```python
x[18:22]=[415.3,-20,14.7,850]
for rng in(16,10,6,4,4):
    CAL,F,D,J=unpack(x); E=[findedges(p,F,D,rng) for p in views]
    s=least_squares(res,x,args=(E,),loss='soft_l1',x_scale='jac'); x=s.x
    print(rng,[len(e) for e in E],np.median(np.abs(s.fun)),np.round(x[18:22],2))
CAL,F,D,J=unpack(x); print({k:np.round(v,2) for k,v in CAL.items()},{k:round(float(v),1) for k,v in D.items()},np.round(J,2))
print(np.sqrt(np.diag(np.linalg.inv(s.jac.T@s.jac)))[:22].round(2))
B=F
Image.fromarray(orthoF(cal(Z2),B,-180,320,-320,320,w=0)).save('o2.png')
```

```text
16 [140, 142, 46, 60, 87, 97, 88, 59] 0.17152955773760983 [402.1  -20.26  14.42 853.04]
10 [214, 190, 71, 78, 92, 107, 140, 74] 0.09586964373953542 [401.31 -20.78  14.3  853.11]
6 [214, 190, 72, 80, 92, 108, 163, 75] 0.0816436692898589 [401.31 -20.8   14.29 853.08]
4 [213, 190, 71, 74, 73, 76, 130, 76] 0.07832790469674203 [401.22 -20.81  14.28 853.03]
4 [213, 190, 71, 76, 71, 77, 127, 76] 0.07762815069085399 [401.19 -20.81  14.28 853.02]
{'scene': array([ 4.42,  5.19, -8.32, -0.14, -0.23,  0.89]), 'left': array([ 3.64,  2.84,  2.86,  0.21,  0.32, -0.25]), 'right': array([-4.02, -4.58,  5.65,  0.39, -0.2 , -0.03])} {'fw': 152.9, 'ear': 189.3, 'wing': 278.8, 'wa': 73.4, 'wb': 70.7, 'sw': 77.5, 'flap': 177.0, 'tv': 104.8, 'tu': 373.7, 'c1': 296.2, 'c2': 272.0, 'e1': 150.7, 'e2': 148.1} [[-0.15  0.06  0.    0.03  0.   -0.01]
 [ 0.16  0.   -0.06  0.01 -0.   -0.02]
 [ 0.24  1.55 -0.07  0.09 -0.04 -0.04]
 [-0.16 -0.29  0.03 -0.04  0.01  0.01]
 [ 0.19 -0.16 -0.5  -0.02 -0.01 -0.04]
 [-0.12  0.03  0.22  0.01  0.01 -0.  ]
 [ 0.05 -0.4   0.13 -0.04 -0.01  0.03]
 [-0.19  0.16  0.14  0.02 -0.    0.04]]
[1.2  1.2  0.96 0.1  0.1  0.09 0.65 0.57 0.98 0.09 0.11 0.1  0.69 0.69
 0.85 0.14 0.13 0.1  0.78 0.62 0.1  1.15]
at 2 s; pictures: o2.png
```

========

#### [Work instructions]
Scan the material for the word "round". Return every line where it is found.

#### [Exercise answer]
    print(rng,[len(e) for e in E],np.median(np.abs(s.fun)),np.round(x[18:22],2))
CAL,F,D,J=unpack(x); print({k:np.round(v,2) for k,v in CAL.items()},{k:round(float(v),1) for k,v in D.items()},np.round(J,2))
print(np.sqrt(np.diag(np.linalg.inv(s.jac.T@s.jac)))[:22].round(2))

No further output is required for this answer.